Sino ad ora, quattro Paesi dell’euro hanno utilizzato il Mes, o il suo predecessore, chiamato giornalisticamente il Fondo Salva Stati: a) la Grecia – nell’ambito dei suoi programmi di aggiustamento macroeconomico (2010-2013, 2012-2014, 2015-2018); b) l’ Irlanda – nell’ambito di un programma di aggiustamento macroeconomico (2010-2013); c) la Spagna per la ricapitalizzazione del proprio settore bancario (2012-2014); d) il Portogallo nell’ambito di un programma di aggiustamento macroeconomico (2011-2014).

Irlanda, Spagna e Portogallo sono state molto soddisfatte dello strumento, e dell’assistenza tecnica che esso ha comportato. Il caso della Grecia è molto particolare. Da un lato, Atene aveva inviato a Bruxelles, sin dal momento della richiesta per entrare dell’eurozona dati che, a giudizio non solo della Commissione europea ma anche del Fondo monetario internazionale (Fmi), si sono rivelati artefatti, per utilizzare un termine eufemistico.
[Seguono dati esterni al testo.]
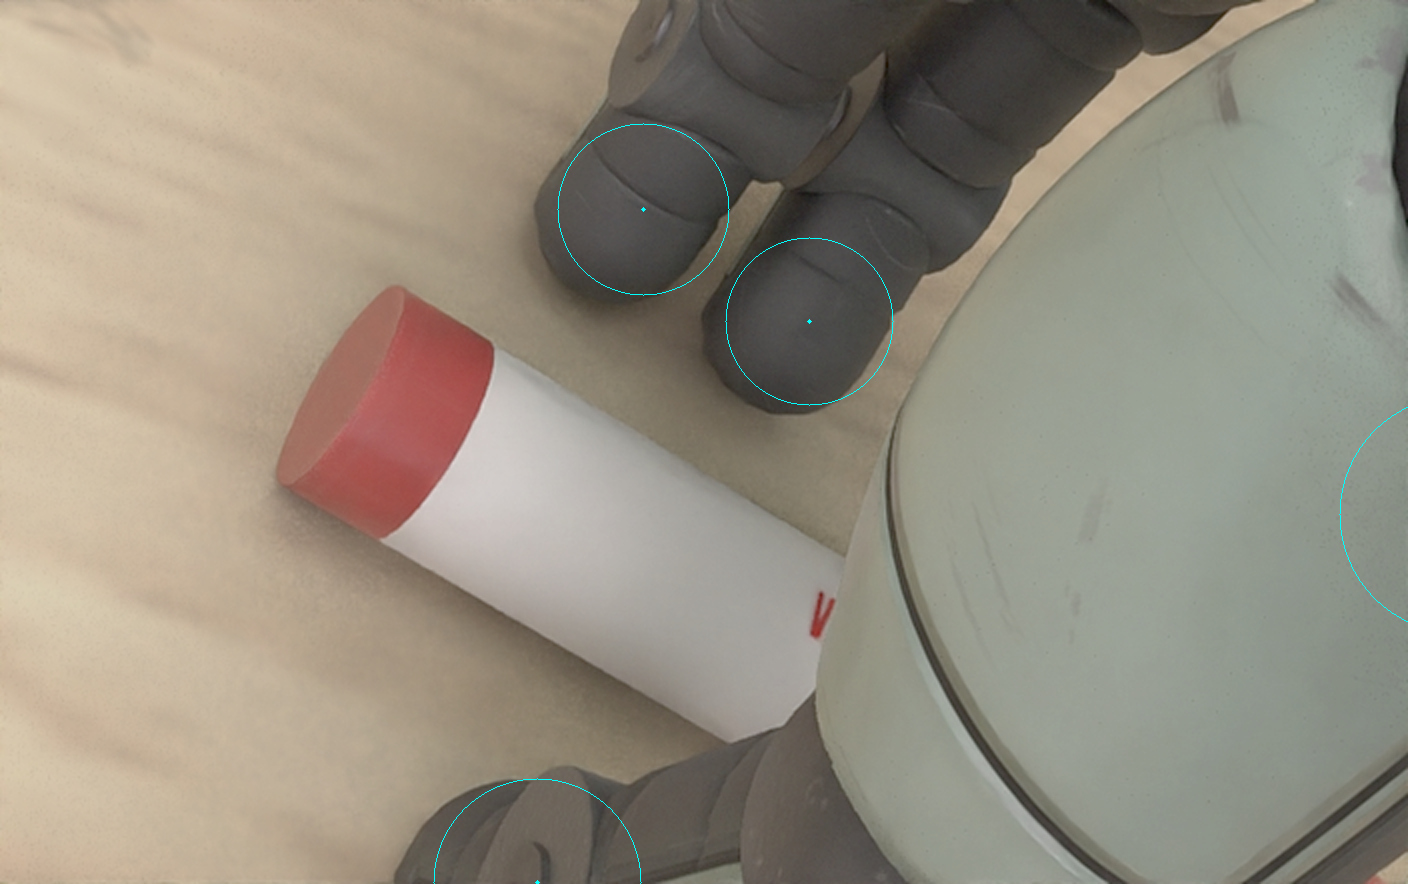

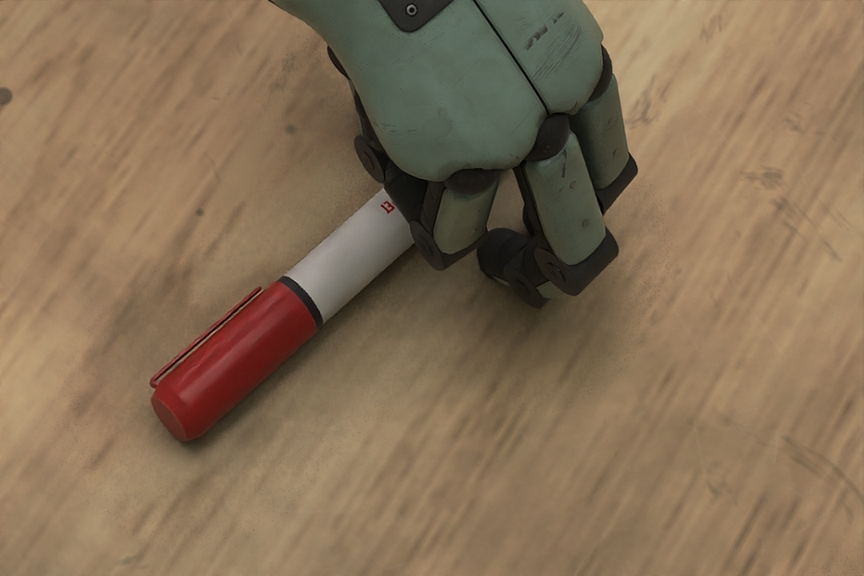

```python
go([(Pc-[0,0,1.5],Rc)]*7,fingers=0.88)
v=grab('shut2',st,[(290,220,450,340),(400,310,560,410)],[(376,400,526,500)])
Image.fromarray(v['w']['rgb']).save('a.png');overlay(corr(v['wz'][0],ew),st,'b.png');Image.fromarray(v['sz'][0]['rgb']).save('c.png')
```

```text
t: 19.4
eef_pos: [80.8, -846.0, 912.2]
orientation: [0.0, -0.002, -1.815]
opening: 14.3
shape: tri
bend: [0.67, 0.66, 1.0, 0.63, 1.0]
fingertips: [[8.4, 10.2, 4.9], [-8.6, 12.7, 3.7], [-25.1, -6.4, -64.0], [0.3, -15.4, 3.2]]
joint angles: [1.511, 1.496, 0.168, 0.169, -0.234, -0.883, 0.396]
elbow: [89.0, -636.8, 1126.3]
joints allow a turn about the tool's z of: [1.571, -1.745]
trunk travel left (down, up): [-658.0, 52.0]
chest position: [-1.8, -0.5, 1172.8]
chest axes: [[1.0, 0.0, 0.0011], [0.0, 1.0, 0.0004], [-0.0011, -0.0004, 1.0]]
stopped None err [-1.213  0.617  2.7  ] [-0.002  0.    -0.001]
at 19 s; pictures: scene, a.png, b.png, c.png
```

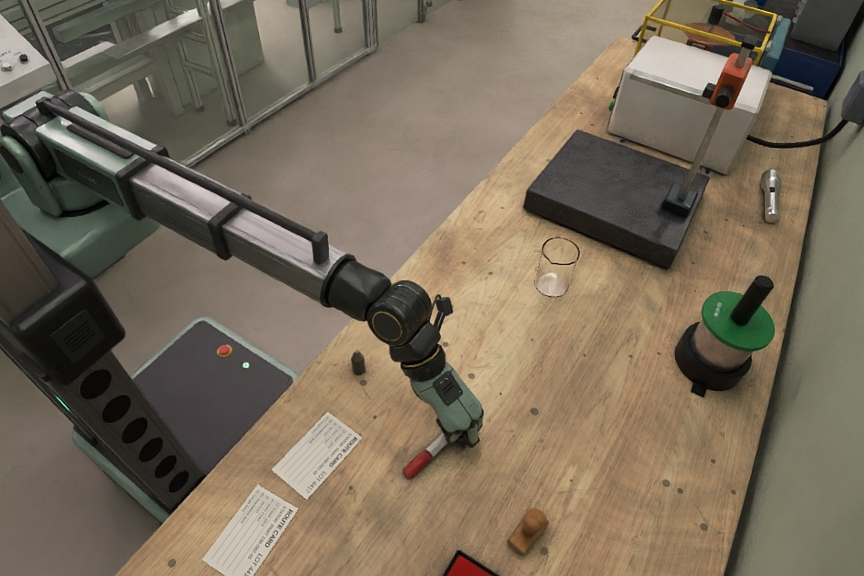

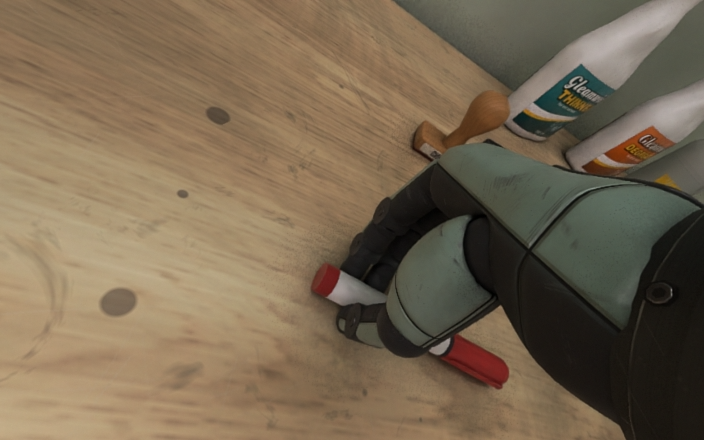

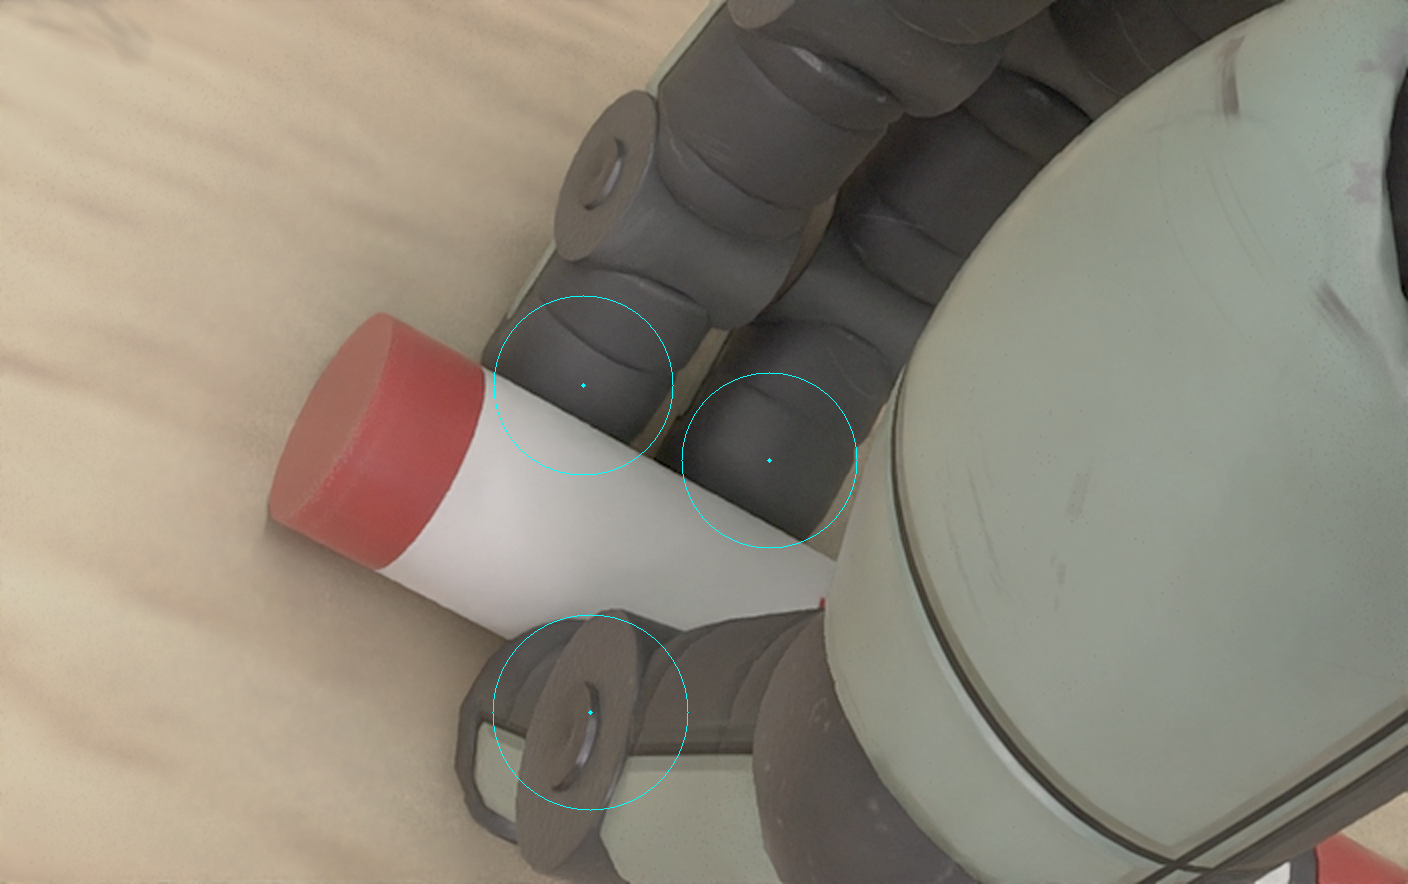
Da un altro, per poter restare non solo nell’eurozona ma anche nella stessa Ue, ha dovuto effettuare riforme drastiche al fine di a) ripristinare la sostenibilità di bilancio; b) salvaguardare la stabilità finanziaria; c) attuare programmi che generino crescita e posti di lavoro; d) modernizzare il settore pubblico. Il riassetto strutturale ha, senza dubbio, colpito numerosi settori tutelati per decenni. È ancora in corso; la crescita è ripresa.

A mio avviso, il nuovo accordo Mes va ratificato. E il governo farebbe bene a considerare seriamente il ricorso al Mes “sanitario” perché per undici anni il settore è stato sotto-finanziato e sia le dinamiche demografiche sia le epidemie vecchie e nuove richiedono con urgenza un maggior impegno per il bene pubblico forse più importante.